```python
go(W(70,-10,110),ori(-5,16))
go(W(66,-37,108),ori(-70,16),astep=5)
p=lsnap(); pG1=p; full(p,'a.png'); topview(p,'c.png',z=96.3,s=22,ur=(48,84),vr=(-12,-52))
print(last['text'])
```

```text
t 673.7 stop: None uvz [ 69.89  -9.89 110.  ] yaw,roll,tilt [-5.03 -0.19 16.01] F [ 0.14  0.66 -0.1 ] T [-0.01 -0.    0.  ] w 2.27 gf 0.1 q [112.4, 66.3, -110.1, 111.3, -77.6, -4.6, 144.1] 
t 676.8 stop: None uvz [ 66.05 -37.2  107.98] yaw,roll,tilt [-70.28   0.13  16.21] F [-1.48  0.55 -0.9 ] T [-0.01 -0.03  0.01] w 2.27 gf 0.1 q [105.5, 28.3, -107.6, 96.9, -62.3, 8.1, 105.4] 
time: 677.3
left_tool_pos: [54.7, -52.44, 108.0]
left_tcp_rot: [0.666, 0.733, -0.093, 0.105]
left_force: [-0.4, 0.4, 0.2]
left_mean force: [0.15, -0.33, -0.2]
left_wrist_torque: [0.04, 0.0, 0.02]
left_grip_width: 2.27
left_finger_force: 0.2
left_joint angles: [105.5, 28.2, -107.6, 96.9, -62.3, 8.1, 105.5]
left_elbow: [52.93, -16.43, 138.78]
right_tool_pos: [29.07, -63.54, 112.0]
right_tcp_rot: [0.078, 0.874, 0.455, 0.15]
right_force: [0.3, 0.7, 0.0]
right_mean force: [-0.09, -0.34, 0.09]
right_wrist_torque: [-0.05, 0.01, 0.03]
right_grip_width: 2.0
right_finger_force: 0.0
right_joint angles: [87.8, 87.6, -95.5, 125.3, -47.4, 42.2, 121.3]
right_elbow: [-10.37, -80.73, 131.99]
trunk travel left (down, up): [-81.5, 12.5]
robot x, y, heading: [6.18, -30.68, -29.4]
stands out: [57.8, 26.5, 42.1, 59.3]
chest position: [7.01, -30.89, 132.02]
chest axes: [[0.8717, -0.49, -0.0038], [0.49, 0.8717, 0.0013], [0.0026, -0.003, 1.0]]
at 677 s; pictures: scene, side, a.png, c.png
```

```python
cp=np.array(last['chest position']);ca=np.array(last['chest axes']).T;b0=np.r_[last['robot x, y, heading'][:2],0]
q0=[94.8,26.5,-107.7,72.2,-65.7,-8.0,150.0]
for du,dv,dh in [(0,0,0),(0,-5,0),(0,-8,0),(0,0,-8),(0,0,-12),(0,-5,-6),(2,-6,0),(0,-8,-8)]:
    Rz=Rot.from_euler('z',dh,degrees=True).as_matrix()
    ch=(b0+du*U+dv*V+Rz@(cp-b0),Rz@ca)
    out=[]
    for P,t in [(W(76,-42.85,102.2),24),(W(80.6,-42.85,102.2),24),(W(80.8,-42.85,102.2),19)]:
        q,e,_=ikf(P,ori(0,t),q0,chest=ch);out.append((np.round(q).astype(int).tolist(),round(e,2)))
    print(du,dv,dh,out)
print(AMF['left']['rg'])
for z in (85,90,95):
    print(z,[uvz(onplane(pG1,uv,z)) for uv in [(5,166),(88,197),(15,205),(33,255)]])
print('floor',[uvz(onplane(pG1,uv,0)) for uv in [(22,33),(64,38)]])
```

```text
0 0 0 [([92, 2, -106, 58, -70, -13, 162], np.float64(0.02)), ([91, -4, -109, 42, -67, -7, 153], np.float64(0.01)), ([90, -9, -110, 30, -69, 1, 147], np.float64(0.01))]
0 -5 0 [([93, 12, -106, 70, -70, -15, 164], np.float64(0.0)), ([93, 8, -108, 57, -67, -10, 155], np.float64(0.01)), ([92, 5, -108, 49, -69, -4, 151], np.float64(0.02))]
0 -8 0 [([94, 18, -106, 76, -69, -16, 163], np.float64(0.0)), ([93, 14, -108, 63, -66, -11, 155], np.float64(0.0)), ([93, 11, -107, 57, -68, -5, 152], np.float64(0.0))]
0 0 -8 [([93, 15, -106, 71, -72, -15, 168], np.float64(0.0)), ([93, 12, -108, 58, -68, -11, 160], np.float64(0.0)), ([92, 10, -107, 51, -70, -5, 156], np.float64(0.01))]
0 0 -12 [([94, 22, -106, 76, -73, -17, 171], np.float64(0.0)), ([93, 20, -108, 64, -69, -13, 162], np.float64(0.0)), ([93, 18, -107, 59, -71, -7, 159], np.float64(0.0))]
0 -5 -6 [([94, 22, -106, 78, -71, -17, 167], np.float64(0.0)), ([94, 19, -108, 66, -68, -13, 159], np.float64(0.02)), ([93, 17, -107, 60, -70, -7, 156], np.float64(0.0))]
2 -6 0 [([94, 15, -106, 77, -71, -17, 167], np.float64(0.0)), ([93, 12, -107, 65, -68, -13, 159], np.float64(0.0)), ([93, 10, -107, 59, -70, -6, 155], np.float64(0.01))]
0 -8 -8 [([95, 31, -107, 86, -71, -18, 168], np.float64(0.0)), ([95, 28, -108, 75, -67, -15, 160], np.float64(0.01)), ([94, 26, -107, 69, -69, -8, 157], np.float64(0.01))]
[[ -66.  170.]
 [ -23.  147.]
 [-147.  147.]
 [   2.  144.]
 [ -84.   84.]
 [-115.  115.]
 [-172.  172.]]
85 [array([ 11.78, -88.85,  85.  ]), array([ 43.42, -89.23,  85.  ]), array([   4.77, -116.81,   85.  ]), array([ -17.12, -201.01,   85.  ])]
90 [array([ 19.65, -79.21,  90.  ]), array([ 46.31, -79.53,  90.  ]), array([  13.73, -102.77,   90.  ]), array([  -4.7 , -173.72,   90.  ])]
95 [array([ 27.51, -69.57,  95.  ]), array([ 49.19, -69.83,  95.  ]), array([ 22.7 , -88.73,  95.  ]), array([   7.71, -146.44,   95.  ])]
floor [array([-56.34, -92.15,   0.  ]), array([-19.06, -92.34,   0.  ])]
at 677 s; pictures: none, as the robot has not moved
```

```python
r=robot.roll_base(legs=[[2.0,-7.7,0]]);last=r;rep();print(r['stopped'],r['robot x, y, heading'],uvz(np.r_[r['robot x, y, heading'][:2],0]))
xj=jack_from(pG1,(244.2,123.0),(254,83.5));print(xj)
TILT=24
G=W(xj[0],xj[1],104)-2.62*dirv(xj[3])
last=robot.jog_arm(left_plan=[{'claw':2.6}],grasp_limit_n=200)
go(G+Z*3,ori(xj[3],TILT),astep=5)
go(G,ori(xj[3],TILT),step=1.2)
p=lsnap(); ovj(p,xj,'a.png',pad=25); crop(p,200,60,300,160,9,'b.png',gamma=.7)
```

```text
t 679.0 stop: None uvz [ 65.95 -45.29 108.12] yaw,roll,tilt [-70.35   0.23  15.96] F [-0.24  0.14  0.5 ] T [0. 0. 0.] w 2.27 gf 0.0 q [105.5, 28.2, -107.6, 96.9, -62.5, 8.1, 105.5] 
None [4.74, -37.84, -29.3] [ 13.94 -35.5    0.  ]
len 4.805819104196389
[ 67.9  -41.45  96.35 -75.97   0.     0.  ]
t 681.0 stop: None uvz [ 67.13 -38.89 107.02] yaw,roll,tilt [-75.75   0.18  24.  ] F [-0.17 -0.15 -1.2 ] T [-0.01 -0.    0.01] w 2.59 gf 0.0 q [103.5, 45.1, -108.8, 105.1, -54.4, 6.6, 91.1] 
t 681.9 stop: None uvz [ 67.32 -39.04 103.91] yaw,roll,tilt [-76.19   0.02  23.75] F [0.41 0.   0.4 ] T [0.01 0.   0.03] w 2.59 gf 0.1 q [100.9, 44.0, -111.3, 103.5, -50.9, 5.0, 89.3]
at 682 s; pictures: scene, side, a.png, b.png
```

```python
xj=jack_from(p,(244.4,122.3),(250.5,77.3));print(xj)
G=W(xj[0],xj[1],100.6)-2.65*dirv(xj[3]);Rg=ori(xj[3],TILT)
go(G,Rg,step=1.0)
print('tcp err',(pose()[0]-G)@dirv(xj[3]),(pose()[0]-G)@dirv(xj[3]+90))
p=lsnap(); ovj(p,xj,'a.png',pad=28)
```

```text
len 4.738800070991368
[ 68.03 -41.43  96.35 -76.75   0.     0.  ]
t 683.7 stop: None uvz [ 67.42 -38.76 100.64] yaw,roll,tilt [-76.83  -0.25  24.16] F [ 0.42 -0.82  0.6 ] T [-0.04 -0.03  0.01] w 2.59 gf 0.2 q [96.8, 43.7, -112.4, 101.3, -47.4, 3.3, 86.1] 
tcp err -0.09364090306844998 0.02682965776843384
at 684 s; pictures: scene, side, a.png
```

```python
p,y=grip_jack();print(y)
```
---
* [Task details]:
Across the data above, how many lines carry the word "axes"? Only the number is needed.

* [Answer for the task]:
2